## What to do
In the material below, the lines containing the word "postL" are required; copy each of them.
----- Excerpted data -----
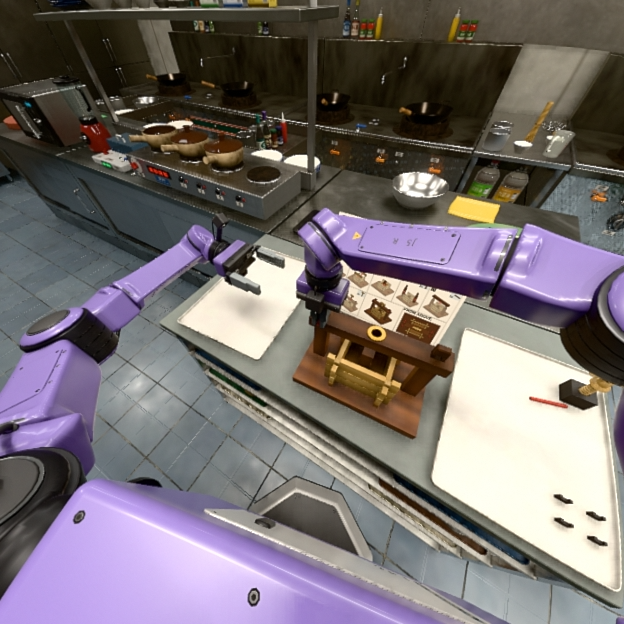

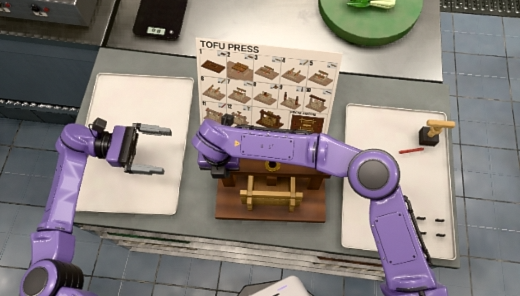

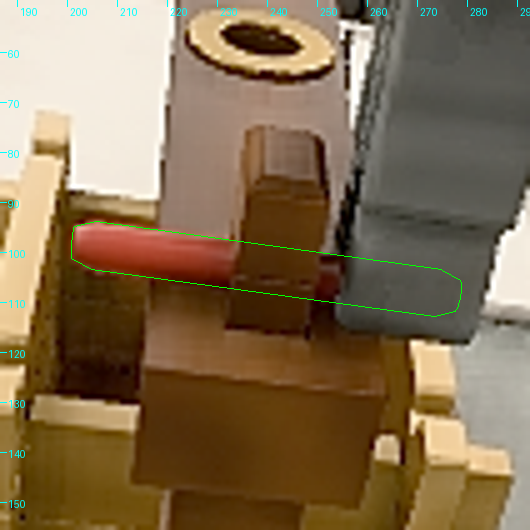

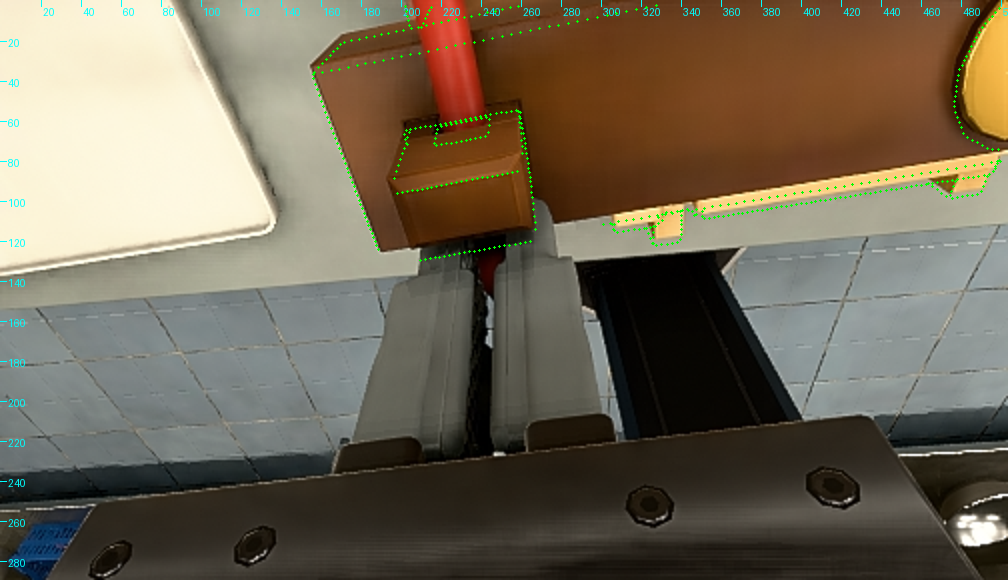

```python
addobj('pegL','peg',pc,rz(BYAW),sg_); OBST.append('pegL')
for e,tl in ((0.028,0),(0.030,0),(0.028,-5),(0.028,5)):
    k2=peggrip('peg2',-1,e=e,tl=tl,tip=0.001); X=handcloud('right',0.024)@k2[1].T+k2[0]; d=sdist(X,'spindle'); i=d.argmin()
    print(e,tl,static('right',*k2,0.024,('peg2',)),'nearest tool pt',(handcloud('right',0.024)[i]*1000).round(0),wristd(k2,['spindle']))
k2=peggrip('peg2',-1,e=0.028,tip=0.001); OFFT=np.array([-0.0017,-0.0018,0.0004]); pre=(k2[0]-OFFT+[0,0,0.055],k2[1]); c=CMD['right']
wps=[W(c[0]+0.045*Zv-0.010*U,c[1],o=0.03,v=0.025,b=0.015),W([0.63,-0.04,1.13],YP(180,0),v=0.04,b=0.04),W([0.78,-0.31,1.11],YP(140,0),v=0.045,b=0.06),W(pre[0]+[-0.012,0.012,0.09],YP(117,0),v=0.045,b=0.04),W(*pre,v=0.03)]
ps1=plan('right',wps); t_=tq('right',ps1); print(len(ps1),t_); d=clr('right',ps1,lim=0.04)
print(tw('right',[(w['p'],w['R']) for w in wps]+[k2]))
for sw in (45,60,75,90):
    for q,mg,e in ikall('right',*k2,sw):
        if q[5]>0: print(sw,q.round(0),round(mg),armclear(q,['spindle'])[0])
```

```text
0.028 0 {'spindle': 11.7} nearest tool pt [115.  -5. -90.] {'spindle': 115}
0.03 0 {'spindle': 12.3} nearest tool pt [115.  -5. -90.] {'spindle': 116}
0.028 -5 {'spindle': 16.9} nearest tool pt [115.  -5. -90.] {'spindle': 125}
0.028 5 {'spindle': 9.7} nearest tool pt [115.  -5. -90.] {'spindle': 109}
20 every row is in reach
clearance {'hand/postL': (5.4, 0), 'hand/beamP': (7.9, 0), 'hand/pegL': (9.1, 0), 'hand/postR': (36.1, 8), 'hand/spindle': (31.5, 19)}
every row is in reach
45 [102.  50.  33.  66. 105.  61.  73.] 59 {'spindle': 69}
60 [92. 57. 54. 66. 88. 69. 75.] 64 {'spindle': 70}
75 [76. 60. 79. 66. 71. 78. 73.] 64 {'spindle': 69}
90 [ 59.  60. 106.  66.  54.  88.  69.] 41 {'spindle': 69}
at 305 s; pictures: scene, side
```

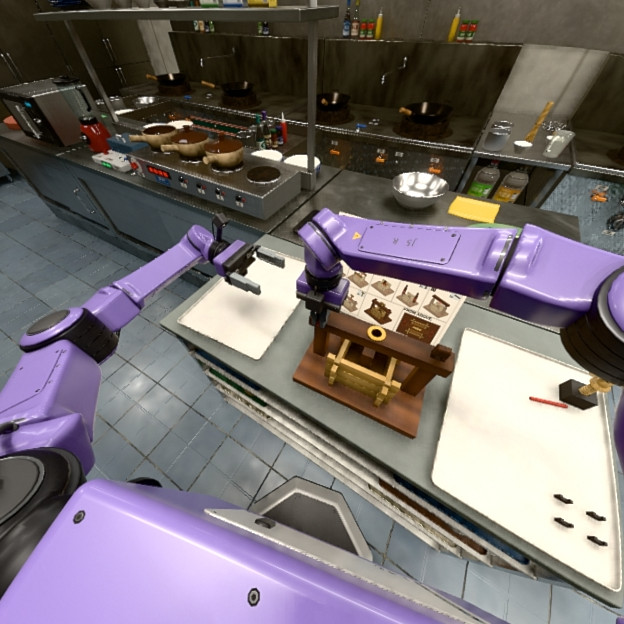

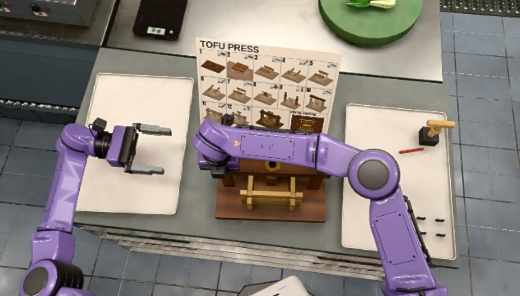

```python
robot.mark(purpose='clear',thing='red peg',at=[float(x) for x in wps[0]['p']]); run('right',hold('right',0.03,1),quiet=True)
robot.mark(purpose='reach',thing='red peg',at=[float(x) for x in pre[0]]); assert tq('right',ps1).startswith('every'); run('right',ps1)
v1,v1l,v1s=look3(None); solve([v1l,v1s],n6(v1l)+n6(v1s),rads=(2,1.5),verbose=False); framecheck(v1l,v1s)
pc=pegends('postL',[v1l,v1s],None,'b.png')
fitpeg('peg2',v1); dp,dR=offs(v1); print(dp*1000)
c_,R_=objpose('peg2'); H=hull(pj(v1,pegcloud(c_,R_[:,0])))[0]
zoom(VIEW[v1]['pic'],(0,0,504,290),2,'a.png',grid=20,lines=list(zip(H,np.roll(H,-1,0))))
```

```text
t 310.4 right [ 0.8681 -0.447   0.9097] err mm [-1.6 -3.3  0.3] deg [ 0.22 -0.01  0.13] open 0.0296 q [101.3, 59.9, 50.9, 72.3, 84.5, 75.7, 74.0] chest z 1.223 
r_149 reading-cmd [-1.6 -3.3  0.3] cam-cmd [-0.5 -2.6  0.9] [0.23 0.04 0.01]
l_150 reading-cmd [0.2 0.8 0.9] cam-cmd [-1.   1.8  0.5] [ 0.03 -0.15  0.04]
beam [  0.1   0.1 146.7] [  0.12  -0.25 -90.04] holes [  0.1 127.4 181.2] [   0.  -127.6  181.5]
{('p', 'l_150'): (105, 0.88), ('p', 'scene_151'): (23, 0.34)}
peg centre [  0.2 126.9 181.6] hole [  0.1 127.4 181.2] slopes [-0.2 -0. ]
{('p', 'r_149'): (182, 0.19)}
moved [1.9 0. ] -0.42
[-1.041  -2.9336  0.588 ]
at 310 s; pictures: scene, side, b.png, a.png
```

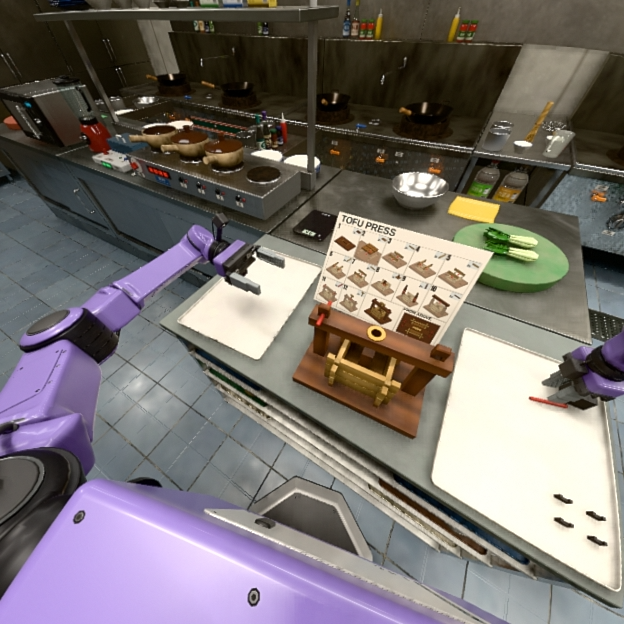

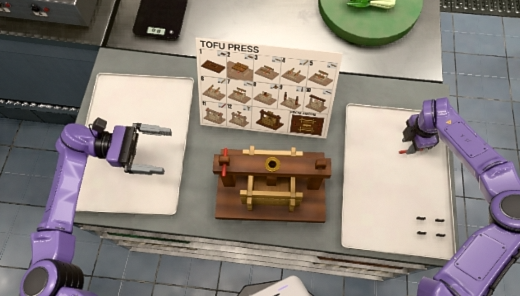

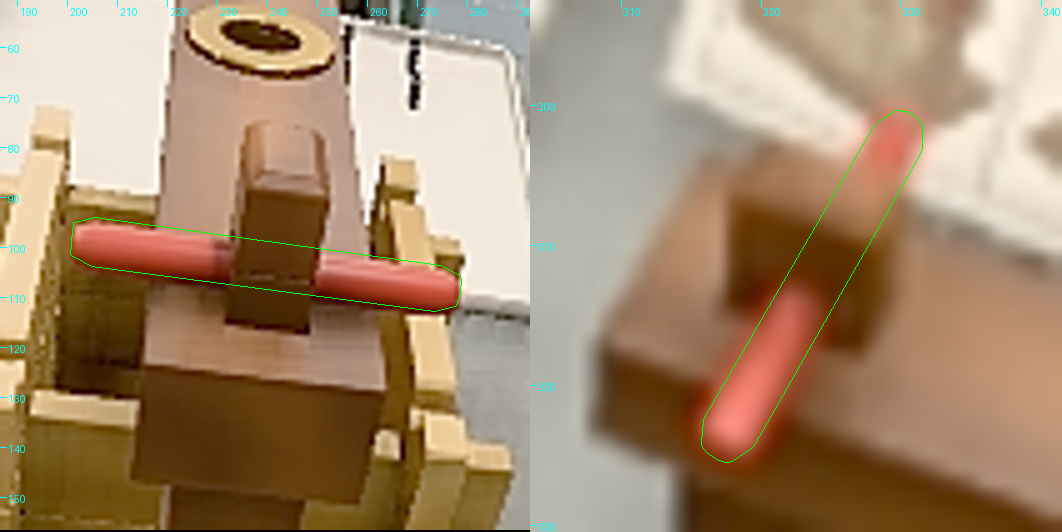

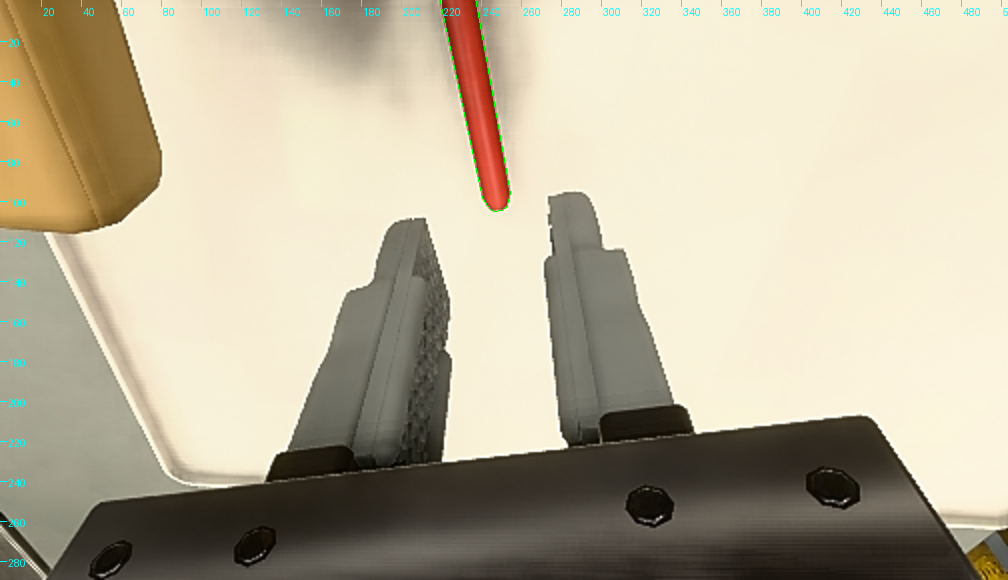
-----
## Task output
clearance {'hand/postL': (5.4, 0), 'hand/beamP': (7.9, 0), 'hand/pegL': (9.1, 0), 'hand/postR': (36.1, 8), 'hand/spindle': (31.5, 19)}
pc=pegends('postL',[v1l,v1s],None,'b.png')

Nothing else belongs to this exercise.